L’ANGOLO DELLA POESIA
Rocco Scotellaro was born in 1923 in the province of Matera, a very disadvantaged area in Southern Italy. It’s worth noting that Matera has come a very long way in the last century: up till the early ‘50s people lived in cave dwellings while in 2019 the city shone as the European Capital of Culture.
The poverty of Scotellaro’s surroundings and his own personal experiences influenced his work and his poetry. He became a labour organiser, a mayor (at the age of 23) and a social researcher. His neo-realist poetry movingly portrays the harsh life endured by peasants and workers. In his twenties he met the renowned writer Carlo Levi, author of Christ stopped at Eboli who had been sent to Lucania in exile by the Fascist Government. In 1954, one year after the poet’s untimely death, Levi edited a collection of Scotellaro’s poems which won the Viareggio Prize. Levi later included Scotellaro in his mega portrait of life in Lucania in the ‘40s, an astonishing painting that I saw in July at Matera.

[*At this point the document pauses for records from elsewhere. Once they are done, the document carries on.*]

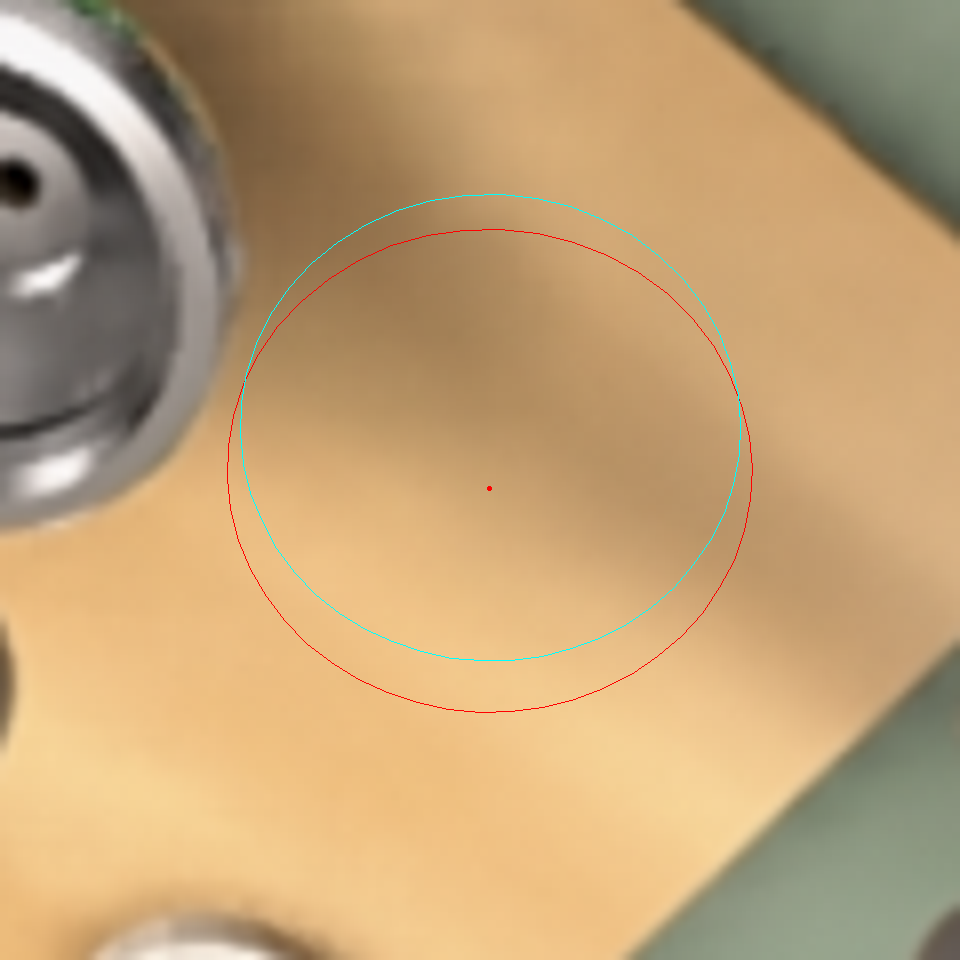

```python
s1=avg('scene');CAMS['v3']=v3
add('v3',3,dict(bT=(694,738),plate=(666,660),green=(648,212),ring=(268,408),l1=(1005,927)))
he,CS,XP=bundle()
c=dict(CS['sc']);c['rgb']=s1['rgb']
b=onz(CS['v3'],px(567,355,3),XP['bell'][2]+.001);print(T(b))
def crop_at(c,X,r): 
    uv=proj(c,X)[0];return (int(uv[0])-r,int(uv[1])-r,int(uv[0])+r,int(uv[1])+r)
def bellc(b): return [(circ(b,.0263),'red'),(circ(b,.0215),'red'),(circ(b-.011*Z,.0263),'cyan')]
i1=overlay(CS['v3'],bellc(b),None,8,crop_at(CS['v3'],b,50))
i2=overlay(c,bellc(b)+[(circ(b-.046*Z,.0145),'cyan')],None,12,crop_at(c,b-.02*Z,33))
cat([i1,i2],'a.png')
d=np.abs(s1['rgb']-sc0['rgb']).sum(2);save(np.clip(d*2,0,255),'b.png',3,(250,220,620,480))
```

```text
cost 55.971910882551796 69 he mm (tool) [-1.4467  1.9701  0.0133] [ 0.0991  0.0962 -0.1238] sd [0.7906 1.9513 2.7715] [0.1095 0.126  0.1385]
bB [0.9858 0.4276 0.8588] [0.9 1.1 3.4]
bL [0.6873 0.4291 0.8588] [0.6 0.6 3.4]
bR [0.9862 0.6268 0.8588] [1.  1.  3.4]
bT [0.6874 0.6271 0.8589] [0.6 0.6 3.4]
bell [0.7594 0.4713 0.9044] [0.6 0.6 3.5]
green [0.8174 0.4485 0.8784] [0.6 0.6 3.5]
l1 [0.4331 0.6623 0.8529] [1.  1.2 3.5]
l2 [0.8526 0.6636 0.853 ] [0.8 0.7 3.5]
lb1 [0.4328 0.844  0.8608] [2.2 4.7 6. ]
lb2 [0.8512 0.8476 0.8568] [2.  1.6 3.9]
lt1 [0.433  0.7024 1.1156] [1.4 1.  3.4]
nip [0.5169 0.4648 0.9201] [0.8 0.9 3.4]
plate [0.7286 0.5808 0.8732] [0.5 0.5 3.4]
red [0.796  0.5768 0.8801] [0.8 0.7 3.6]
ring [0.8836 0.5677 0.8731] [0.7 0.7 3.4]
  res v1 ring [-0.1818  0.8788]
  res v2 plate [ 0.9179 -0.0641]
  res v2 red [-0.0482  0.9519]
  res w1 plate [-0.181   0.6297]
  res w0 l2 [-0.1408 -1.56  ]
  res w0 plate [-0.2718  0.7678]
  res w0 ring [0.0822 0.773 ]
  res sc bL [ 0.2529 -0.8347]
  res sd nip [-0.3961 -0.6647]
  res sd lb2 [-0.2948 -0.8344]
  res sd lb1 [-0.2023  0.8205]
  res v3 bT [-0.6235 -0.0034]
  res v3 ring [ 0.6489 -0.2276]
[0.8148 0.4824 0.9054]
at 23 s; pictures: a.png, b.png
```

Here are two short poems. They are found, with the English translation, in The New Italian Poetry – 1945 to the Present by Lawrence R. Smith
E’ un ritratto tutto piedi
Nella grotta in fondo al vico
stanno seduti attorno la vecchia morta,
le hanno legate le punte
delle scarpe di suola incerata.
Si vede la faccia lontana sul cuscino
il ventre gonfio di camomilla.
E’ un ritratto tutto piedi
da questo vano dove si balla.
The portrait’s all feet
In the grotto at the end of the alley
they sit around the dead old woman,
they’ve tied her shoes with oilcloth soles
together at the toes.
You see the distant face on the pillow
her stomach puffed up with camomile.
The portrait’s all feet
seen from this place where you dance.
La luna piena
La luna piena riempie i nostri letti,
camminano i muli a dolci ferri
e i cani rosicchiano gli ossi.
Si sente l’asina nel sottoscala,
i suoi brividi, il suo raschiare.
In un altro sottoscala
dorme mia madre da sessant’anni.
The full moon
The full moon fills our beds,
the mules step along quietly
and the dogs gnaw bones.
You hear the donkey in the stairwell,
its shudders, its snore.
In another stairwell
my mother has been sleeping for sixty year.